Но как тогда мне следовало действовать?
Я решил, что мне могут подсказать, натолкнуть на мысль, подарить идею местность и люди вокруг.
Барак, где проживали Кордубцевы, был не один в ряду себе подобных. На противоположной стороне красовались два аналогичных. Меж ними проходило нечто вроде улицы — впрочем, совершенно ничем не мощенной, ни асфальтом, ни даже гравием, просто более‑менее ровная земля, кое‑где поросшая травой. У палисадника вкопан был стол с двумя лавочками. В выходные и вечерами здесь наверняка разыгрывались доминошные партии, а кое‑когда и распивалась бутылочка «белой очищенной» за двадцать один рубль двадцать копеек. На площадке с четырьмя столбами были протянуты веревки и сушилось белье. За ним из окна второго этажа поглядывала время от времени тетка в платочке поверх бигуди — кражи белья, как я понимал, в бедняцком социалистическом Союзе практиковались. Глаз у тетки был дотошным и приметливым, и она немедленно срисовала меня — нового человека, не слишком уверенно подходящего к дому барачного типа.
Раз я обнаружен — значит, немедленно следовало действовать.

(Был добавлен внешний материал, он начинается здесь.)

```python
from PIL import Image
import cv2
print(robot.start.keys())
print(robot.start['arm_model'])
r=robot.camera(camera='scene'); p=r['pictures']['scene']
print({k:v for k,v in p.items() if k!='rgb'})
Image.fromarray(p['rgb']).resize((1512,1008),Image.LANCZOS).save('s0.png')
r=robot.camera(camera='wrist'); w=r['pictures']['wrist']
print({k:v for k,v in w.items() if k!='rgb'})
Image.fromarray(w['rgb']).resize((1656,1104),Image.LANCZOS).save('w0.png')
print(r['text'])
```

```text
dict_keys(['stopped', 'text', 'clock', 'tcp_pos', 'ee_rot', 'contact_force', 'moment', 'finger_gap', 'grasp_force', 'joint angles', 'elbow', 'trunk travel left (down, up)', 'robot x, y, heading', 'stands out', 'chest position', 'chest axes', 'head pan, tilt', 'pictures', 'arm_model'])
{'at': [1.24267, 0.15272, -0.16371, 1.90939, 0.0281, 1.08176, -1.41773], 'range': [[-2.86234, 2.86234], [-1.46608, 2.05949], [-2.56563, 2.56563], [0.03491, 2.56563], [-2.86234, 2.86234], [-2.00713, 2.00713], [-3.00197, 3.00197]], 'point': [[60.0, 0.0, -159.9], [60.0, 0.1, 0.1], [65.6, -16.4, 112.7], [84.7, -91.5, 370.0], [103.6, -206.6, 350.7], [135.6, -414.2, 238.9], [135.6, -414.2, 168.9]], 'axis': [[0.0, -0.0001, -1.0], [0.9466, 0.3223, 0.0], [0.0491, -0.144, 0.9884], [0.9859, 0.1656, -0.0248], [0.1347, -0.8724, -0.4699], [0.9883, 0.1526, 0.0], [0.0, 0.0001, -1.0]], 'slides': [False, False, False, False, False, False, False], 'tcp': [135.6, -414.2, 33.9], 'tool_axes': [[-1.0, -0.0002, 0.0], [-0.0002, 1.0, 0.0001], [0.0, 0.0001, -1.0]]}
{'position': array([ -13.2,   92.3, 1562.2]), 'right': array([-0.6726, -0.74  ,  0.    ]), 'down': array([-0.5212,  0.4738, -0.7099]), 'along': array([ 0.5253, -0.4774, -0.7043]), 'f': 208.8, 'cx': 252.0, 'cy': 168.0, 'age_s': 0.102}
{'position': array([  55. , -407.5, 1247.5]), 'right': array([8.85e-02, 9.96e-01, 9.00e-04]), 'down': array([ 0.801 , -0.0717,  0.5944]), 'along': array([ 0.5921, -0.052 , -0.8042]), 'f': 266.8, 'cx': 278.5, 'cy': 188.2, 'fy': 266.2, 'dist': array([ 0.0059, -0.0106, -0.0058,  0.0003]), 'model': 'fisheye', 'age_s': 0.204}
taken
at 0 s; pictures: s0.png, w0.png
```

Да! Лицом и фигурой я выглядел как семнадцатилетний — но здесь уже заметил за собой способность в случае необходимости «включать старшего». Все‑таки внутренне я был Алексеем Даниловым, которому перевалило за тридцать. Вдобавок я научился изображать повадки здешних начальников: насупленность, нахмуренность, озабоченное судьбами державы чело. В подобные минуты, ей‑ей, все принимали меня за ответственное лицо.